St. John’s first readers would immediately have understood his reference to this Rider with the Bow as speaking of Jesus Christ, on the basis of what we have already seen. But, third, there is the fact that the Rider is given a crown, and this too agrees with what we know about Christ from Revelation (14:14; 19:11-13).[8] The fourth and final point, however, should render this interpretation completely secure: the Rider goes out conquering.[9] This is the very same word in the Greek as was used in the letters to the seven churches for overcoming or conquering (see Rev. 2:7, 11, 17,26; 3:5, 12,21). Consider how the Revelation has used this word up to this point:
He who conquers, I will grant to him to sit down with Me on My Throne, as I also conquered and sat down with My Father on His Throne. (3:21)
The Lion that is from the tribe of Judah, the Root of David, has conquered so as to open the Book. (5:5)
And I looked, and behold, a white horse; and He who sat upon it had a Bow; and a crown was given to Him; and He went out conquering, and to conquer. (6:2)
It is Christ who is the Conqueror par excellence. All events in history are at His command, and it is entirely appropriate that He should be the One represented here as the leader of the judgments of God. He is the Center of history, and it is He who brings judgments upon the Land. His opening of the New Covenant guaranteed the fall of Israel; as He conquered to open the Book, so He rode out in victory to implement the meaning of the Book in history. He rode forth at His Resurrection and Ascension as the already victorious King, conquering and to conquer, extending the applications of His once-for-all, definitive victory throughout the earth. And we should take special notice of the awful judgments following in His train. The Horsemen represent the forces God always uses in breaking disobedient nations, and now they are turned against His covenant people. The same holds true, of course, for all men and nations. All attempts to find peace and safety apart from Jesus Christ are doomed to failure. The nation that will not submit will be crushed by His armies, by the historical forces that are constantly at His absolute disposal.
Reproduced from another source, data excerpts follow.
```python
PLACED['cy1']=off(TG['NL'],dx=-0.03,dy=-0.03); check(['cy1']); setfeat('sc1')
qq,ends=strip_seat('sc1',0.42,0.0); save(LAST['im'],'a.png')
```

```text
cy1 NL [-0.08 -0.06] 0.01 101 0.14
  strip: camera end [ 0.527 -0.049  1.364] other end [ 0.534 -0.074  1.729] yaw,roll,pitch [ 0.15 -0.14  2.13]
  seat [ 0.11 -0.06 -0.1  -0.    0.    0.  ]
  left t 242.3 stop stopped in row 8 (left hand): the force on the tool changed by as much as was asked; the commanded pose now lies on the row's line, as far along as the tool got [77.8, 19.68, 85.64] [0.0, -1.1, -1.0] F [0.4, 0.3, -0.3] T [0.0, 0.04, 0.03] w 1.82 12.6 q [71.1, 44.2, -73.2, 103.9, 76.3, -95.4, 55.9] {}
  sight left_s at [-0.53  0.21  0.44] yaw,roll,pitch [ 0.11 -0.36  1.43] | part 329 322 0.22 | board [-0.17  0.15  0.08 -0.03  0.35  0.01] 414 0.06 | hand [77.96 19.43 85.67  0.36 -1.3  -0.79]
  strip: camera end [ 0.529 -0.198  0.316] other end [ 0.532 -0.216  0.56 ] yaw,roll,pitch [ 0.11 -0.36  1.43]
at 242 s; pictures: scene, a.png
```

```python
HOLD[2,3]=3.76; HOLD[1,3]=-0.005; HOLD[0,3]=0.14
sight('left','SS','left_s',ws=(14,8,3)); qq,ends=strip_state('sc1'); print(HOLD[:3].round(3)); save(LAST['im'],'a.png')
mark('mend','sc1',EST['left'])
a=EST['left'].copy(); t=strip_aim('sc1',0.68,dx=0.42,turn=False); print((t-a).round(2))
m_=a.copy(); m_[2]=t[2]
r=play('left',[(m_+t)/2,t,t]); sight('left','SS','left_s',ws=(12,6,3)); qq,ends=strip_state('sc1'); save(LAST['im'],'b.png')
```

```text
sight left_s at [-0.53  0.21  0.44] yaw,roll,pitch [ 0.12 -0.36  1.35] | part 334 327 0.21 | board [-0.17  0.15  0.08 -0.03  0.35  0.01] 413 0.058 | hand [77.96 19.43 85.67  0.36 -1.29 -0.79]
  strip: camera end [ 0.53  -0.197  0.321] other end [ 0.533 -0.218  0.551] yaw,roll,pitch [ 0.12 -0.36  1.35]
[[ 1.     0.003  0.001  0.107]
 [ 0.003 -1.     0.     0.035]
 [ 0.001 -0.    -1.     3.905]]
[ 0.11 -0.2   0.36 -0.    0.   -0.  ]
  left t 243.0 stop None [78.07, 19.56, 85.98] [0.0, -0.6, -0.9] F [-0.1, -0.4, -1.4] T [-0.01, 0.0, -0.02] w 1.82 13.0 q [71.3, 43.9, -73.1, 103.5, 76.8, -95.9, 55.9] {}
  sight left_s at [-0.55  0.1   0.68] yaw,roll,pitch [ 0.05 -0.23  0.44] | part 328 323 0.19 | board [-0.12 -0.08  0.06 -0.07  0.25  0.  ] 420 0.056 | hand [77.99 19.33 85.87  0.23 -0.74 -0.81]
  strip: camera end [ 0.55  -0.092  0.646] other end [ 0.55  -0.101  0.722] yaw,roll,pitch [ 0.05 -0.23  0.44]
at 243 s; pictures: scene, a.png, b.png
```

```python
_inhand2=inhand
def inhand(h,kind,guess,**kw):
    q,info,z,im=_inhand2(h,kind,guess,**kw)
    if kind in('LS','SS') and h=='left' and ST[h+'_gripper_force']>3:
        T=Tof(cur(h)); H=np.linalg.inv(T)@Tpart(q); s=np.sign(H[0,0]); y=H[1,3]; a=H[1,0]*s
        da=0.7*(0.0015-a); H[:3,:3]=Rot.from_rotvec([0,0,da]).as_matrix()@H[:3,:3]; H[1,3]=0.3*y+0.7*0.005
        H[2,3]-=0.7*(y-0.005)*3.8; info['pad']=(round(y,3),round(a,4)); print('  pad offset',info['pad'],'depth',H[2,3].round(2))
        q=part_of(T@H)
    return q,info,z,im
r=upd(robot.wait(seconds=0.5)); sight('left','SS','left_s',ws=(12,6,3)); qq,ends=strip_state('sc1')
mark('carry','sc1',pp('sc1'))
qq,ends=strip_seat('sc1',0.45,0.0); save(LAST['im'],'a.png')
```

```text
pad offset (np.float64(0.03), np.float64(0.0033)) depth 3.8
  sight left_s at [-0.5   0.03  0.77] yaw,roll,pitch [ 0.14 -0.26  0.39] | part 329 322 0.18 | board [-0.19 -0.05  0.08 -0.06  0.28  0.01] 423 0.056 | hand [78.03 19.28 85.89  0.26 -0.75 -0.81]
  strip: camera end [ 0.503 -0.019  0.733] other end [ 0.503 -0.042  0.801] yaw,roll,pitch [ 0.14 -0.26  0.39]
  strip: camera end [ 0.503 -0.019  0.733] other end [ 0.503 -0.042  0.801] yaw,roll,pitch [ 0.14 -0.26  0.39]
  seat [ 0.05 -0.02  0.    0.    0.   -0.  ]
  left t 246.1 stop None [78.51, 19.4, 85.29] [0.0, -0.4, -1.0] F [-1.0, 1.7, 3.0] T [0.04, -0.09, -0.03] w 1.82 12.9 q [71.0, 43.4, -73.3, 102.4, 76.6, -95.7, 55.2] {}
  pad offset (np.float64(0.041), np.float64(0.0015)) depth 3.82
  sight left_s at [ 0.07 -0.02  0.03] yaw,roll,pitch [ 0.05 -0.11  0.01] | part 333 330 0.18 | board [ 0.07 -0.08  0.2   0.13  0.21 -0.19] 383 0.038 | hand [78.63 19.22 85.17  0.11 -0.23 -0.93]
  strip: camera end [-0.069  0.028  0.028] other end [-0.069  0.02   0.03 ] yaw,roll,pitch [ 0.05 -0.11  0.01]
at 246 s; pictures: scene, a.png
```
There are differences between this vision of Christ and that in Revelation 19. The primary reason for this is that in Chapter 19, Christ is seen with a sword proceeding out of His mouth, and the vision symbolizes His conquest of the nations after A.D. 70 with the Gospel. But that is not in view during the breaking of the seals. Here, Christ is coming against His enemies in judgment. He is coming, not to save, not to heal, but to destroy. The awful and terrifying riders who follow Him are not messengers of hope but of wrath. Israel is doomed.
3-4 The Lamb breaks the Second Seal, and St. John hears the second living creature saying: Come! In answer to the call, a rider on a blood-red horse comes forth, who is granted by God the power to take peace from the Land, and that men should slay one another; and a great sword is given to him. This second rider, standing for war, shows how utterly depraved man is. God does not have to incite men to fight against each other; He simply orders His angels to take away the conditions of peace. In a sinful world, why are there not more wars than there are? Why is there not more bloodshed? It is because there are restraints on man’s wickedness, on man’s freedom to work out the consistent implications of his hatred and rebellion. But if God removes the restraints, man’s ethical degeneracy is revealed in all its ugliness. John Calvin wrote: “The mind of man has been so completely estranged from God’s righteousness that it conceives, desires, and undertakes, only that which is impious, perverted, foul, impure, and infamous. The heart is so steeped in the poison of sin, that it can breathe out nothing but a loathsome stench. But if some men occasionally make a show of good, their minds nevertheless ever remain enveloped in hypocrisy and deceitful craft, and their hearts bound by inner depravity.”[10]
All this was abundantly fulfilled in Israel and the surrounding nations during the Last Days, when the Land was filled with murderers, revolutionaries, and terrorists of every description; when “every city was divided into two armies encamped against one another, and the preservation of the one party was in the destruction of the other; so the day-time was spent in the shedding of blood, and the night in fear…. It was then common to see cities filled with dead bodies, still lying unburied, and those of old men, mixed with infants, all dead, and scattered about together; women also lay amongst them, without any covering for their nakedness; you might then see the whole province full of inexpressible calamities, while dread of still more barbarous practices which were threatened, was everywhere greater than what had been already perpetrated.”[11]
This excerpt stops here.